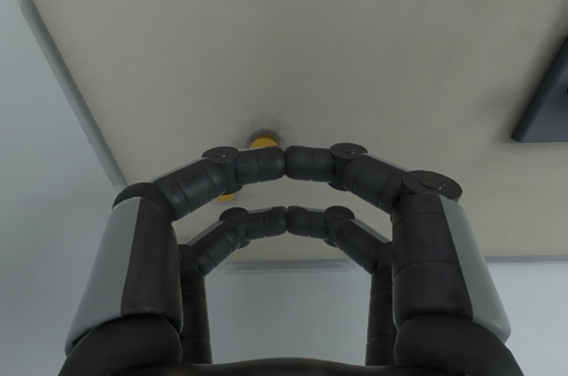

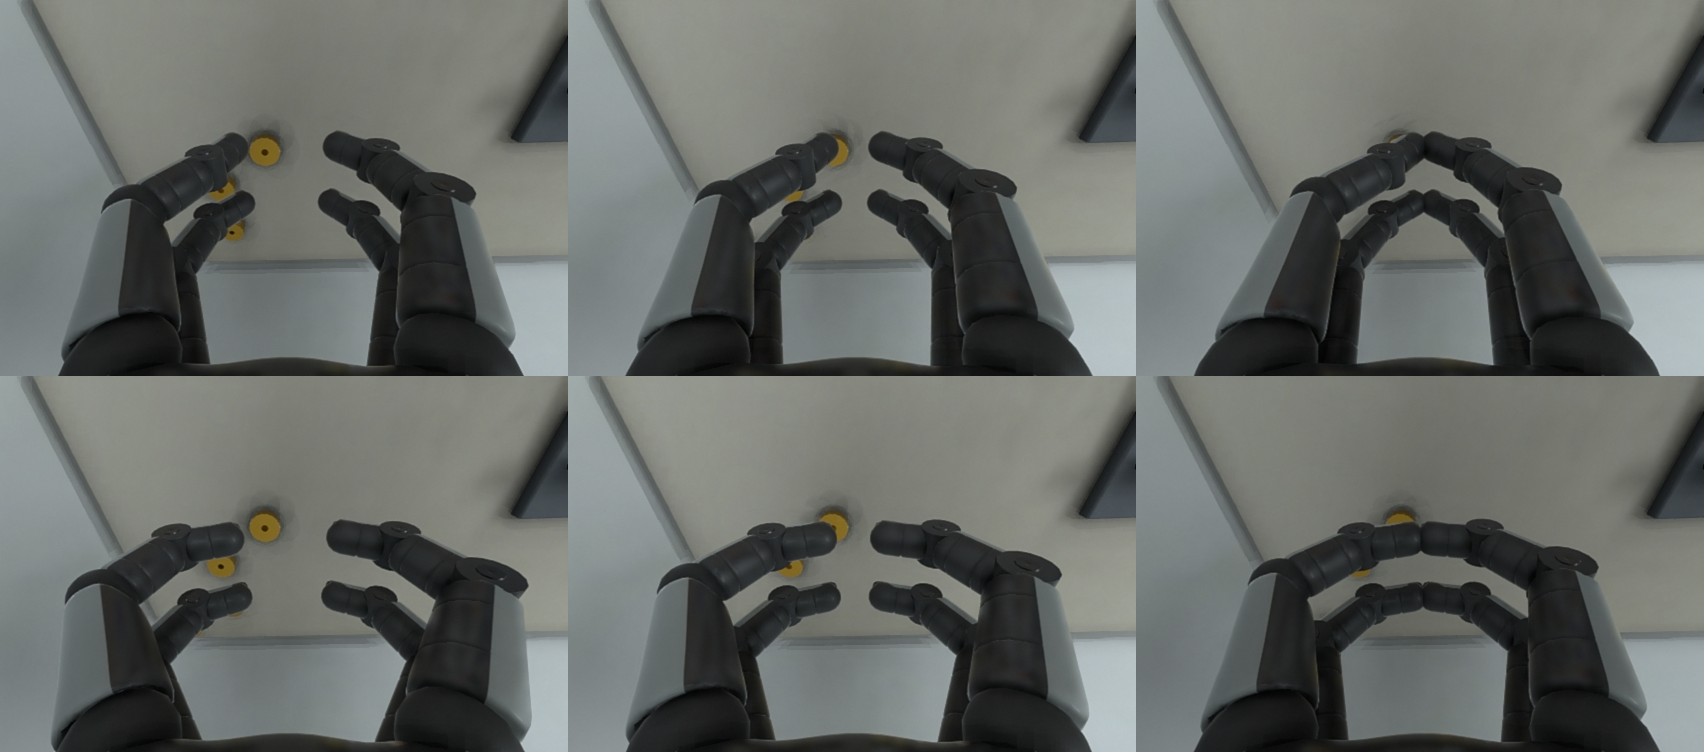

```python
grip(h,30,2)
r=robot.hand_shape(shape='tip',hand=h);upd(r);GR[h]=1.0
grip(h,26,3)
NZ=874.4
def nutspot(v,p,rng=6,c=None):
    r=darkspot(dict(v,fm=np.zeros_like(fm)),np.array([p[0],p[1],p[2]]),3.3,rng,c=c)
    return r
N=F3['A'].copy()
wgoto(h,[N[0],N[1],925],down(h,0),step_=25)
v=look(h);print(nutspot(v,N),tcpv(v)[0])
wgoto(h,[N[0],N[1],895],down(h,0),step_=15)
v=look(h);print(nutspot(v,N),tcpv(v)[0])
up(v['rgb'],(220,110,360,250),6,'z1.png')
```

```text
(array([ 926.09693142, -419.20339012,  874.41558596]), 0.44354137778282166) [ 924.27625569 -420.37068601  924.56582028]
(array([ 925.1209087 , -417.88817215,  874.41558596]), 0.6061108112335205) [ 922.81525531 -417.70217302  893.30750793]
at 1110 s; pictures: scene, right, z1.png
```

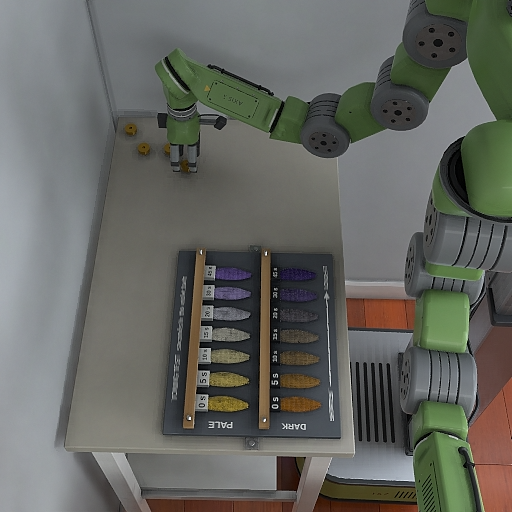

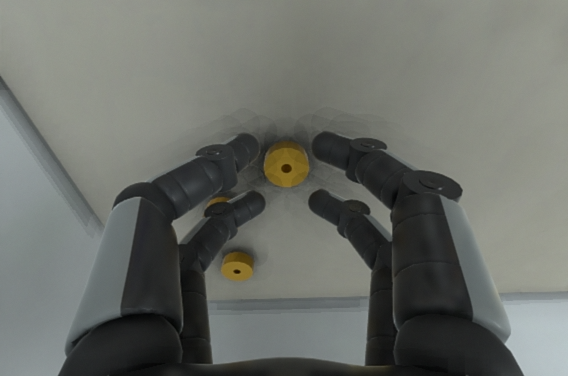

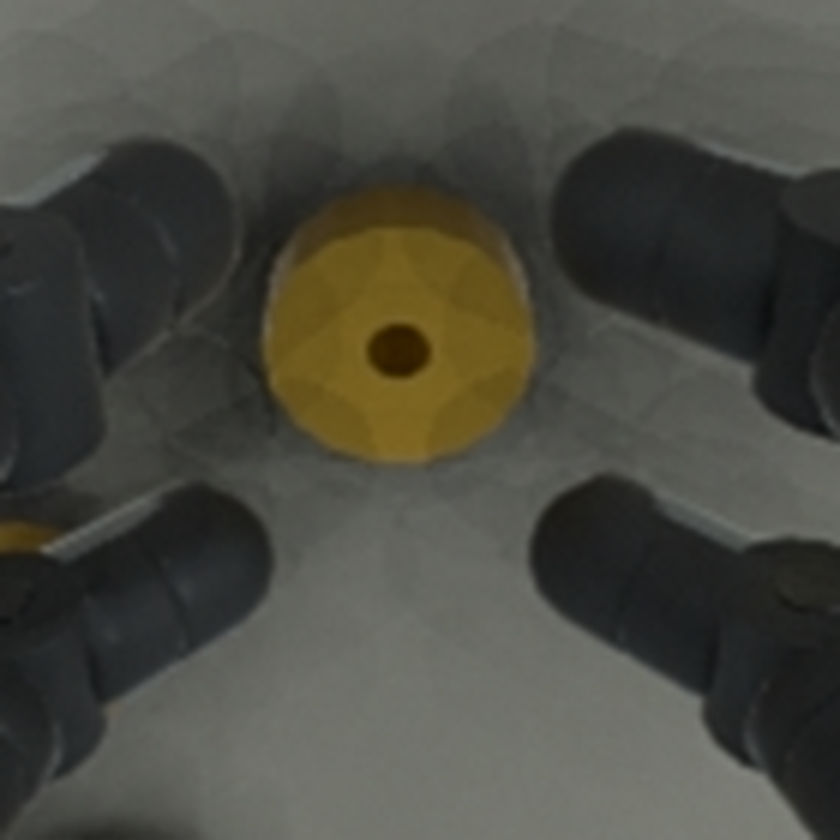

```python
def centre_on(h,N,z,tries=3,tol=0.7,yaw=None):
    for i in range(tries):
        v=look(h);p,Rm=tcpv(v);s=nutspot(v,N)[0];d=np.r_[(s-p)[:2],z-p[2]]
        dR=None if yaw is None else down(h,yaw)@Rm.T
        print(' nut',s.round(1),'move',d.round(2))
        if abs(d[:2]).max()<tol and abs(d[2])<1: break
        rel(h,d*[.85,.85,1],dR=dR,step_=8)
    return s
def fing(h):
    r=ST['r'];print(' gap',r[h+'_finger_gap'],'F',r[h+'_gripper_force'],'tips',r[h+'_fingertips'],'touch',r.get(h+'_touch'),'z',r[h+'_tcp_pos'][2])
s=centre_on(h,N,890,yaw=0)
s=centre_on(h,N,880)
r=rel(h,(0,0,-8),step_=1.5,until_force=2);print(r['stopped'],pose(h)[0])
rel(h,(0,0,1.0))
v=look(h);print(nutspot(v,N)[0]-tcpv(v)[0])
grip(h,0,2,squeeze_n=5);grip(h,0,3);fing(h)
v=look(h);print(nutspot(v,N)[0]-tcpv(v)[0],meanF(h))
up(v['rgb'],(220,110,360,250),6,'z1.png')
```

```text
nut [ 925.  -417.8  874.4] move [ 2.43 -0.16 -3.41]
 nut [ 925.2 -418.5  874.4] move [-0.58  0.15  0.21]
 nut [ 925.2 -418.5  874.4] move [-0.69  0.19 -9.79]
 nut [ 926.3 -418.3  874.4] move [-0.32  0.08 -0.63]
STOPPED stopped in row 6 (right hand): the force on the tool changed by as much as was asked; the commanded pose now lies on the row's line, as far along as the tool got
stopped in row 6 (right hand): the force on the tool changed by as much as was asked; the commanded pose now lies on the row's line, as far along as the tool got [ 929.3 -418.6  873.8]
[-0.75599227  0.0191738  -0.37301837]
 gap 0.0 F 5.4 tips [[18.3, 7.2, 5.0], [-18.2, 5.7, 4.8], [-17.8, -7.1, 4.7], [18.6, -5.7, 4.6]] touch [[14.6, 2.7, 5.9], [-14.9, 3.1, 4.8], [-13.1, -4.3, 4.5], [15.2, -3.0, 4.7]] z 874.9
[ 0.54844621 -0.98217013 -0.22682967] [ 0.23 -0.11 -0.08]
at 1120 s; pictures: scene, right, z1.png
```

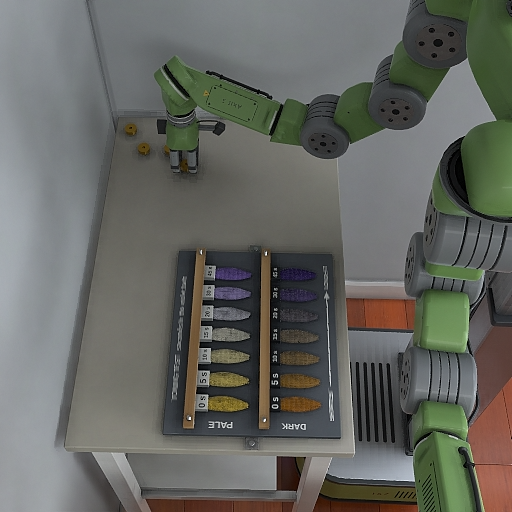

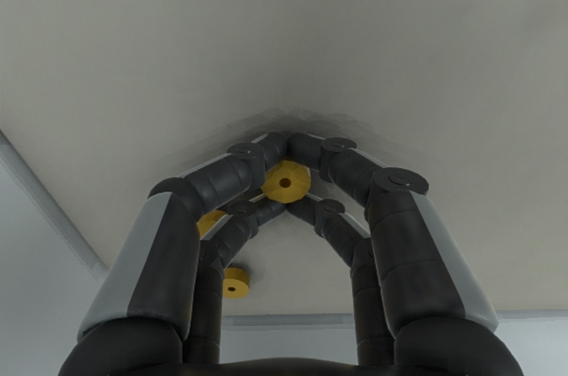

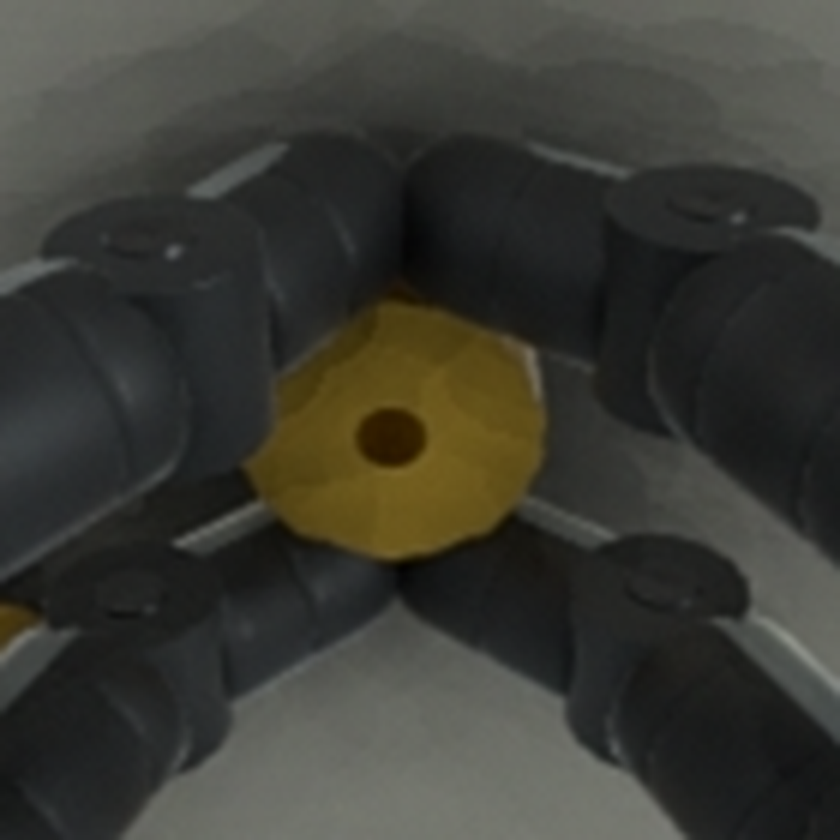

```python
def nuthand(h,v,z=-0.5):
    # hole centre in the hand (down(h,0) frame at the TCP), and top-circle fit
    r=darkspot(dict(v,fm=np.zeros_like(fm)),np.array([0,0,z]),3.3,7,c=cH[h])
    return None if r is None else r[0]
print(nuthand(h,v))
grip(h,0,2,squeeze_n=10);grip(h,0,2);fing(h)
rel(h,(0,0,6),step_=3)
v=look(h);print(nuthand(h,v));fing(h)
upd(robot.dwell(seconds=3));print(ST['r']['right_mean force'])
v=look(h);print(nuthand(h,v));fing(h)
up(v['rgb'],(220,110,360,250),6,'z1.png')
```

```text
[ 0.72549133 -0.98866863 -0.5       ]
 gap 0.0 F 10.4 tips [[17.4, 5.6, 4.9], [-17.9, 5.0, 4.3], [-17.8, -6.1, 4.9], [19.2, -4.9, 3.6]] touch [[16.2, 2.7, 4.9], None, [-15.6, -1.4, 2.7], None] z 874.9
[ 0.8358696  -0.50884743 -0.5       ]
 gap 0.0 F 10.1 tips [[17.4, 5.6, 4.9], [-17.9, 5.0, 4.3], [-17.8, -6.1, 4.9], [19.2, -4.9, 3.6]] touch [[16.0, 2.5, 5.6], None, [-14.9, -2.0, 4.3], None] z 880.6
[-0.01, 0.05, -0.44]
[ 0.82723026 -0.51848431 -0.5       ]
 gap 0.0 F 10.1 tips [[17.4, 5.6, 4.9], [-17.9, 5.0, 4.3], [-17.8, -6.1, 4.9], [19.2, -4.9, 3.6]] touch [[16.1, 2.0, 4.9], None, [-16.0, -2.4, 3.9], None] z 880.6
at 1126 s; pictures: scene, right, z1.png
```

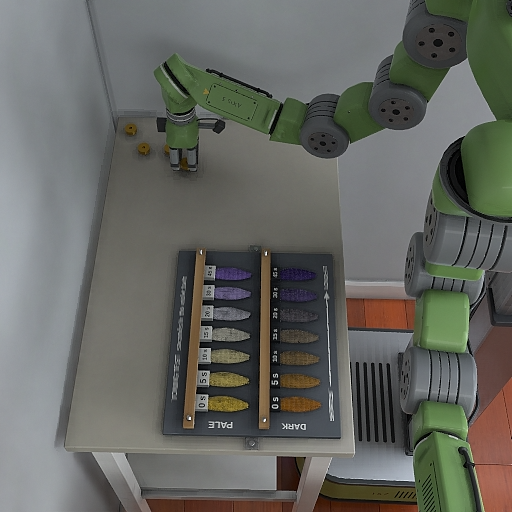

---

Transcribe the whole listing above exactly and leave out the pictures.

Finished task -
```python
grip(h,30,2)
r=robot.hand_shape(shape='tip',hand=h);upd(r);GR[h]=1.0
grip(h,26,3)
NZ=874.4
def nutspot(v,p,rng=6,c=None):
    r=darkspot(dict(v,fm=np.zeros_like(fm)),np.array([p[0],p[1],p[2]]),3.3,rng,c=c)
    return r
N=F3['A'].copy()
wgoto(h,[N[0],N[1],925],down(h,0),step_=25)
v=look(h);print(nutspot(v,N),tcpv(v)[0])
wgoto(h,[N[0],N[1],895],down(h,0),step_=15)
v=look(h);print(nutspot(v,N),tcpv(v)[0])
up(v['rgb'],(220,110,360,250),6,'z1.png')
```

```text
(array([ 926.09693142, -419.20339012,  874.41558596]), 0.44354137778282166) [ 924.27625569 -420.37068601  924.56582028]
(array([ 925.1209087 , -417.88817215,  874.41558596]), 0.6061108112335205) [ 922.81525531 -417.70217302  893.30750793]
at 1110 s; pictures: scene, right, z1.png
```




```python
def centre_on(h,N,z,tries=3,tol=0.7,yaw=None):
    for i in range(tries):
        v=look(h);p,Rm=tcpv(v);s=nutspot(v,N)[0];d=np.r_[(s-p)[:2],z-p[2]]
        dR=None if yaw is None else down(h,yaw)@Rm.T
        print(' nut',s.round(1),'move',d.round(2))
        if abs(d[:2]).max()<tol and abs(d[2])<1: break
        rel(h,d*[.85,.85,1],dR=dR,step_=8)
    return s
def fing(h):
    r=ST['r'];print(' gap',r[h+'_finger_gap'],'F',r[h+'_gripper_force'],'tips',r[h+'_fingertips'],'touch',r.get(h+'_touch'),'z',r[h+'_tcp_pos'][2])
s=centre_on(h,N,890,yaw=0)
s=centre_on(h,N,880)
r=rel(h,(0,0,-8),step_=1.5,until_force=2);print(r['stopped'],pose(h)[0])
rel(h,(0,0,1.0))
v=look(h);print(nutspot(v,N)[0]-tcpv(v)[0])
grip(h,0,2,squeeze_n=5);grip(h,0,3);fing(h)
v=look(h);print(nutspot(v,N)[0]-tcpv(v)[0],meanF(h))
up(v['rgb'],(220,110,360,250),6,'z1.png')
```

```text
nut [ 925.  -417.8  874.4] move [ 2.43 -0.16 -3.41]
 nut [ 925.2 -418.5  874.4] move [-0.58  0.15  0.21]
 nut [ 925.2 -418.5  874.4] move [-0.69  0.19 -9.79]
 nut [ 926.3 -418.3  874.4] move [-0.32  0.08 -0.63]
STOPPED stopped in row 6 (right hand): the force on the tool changed by as much as was asked; the commanded pose now lies on the row's line, as far along as the tool got
stopped in row 6 (right hand): the force on the tool changed by as much as was asked; the commanded pose now lies on the row's line, as far along as the tool got [ 929.3 -418.6  873.8]
[-0.75599227  0.0191738  -0.37301837]
 gap 0.0 F 5.4 tips [[18.3, 7.2, 5.0], [-18.2, 5.7, 4.8], [-17.8, -7.1, 4.7], [18.6, -5.7, 4.6]] touch [[14.6, 2.7, 5.9], [-14.9, 3.1, 4.8], [-13.1, -4.3, 4.5], [15.2, -3.0, 4.7]] z 874.9
[ 0.54844621 -0.98217013 -0.22682967] [ 0.23 -0.11 -0.08]
at 1120 s; pictures: scene, right, z1.png
```




```python
def nuthand(h,v,z=-0.5):
    # hole centre in the hand (down(h,0) frame at the TCP), and top-circle fit
    r=darkspot(dict(v,fm=np.zeros_like(fm)),np.array([0,0,z]),3.3,7,c=cH[h])
    return None if r is None else r[0]
print(nuthand(h,v))
grip(h,0,2,squeeze_n=10);grip(h,0,2);fing(h)
rel(h,(0,0,6),step_=3)
v=look(h);print(nuthand(h,v));fing(h)
upd(robot.dwell(seconds=3));print(ST['r']['right_mean force'])
v=look(h);print(nuthand(h,v));fing(h)
up(v['rgb'],(220,110,360,250),6,'z1.png')
```

```text
[ 0.72549133 -0.98866863 -0.5       ]
 gap 0.0 F 10.4 tips [[17.4, 5.6, 4.9], [-17.9, 5.0, 4.3], [-17.8, -6.1, 4.9], [19.2, -4.9, 3.6]] touch [[16.2, 2.7, 4.9], None, [-15.6, -1.4, 2.7], None] z 874.9
[ 0.8358696  -0.50884743 -0.5       ]
 gap 0.0 F 10.1 tips [[17.4, 5.6, 4.9], [-17.9, 5.0, 4.3], [-17.8, -6.1, 4.9], [19.2, -4.9, 3.6]] touch [[16.0, 2.5, 5.6], None, [-14.9, -2.0, 4.3], None] z 880.6
[-0.01, 0.05, -0.44]
[ 0.82723026 -0.51848431 -0.5       ]
 gap 0.0 F 10.1 tips [[17.4, 5.6, 4.9], [-17.9, 5.0, 4.3], [-17.8, -6.1, 4.9], [19.2, -4.9, 3.6]] touch [[16.1, 2.0, 4.9], None, [-16.0, -2.4, 3.9], None] z 880.6
at 1126 s; pictures: scene, right, z1.png
```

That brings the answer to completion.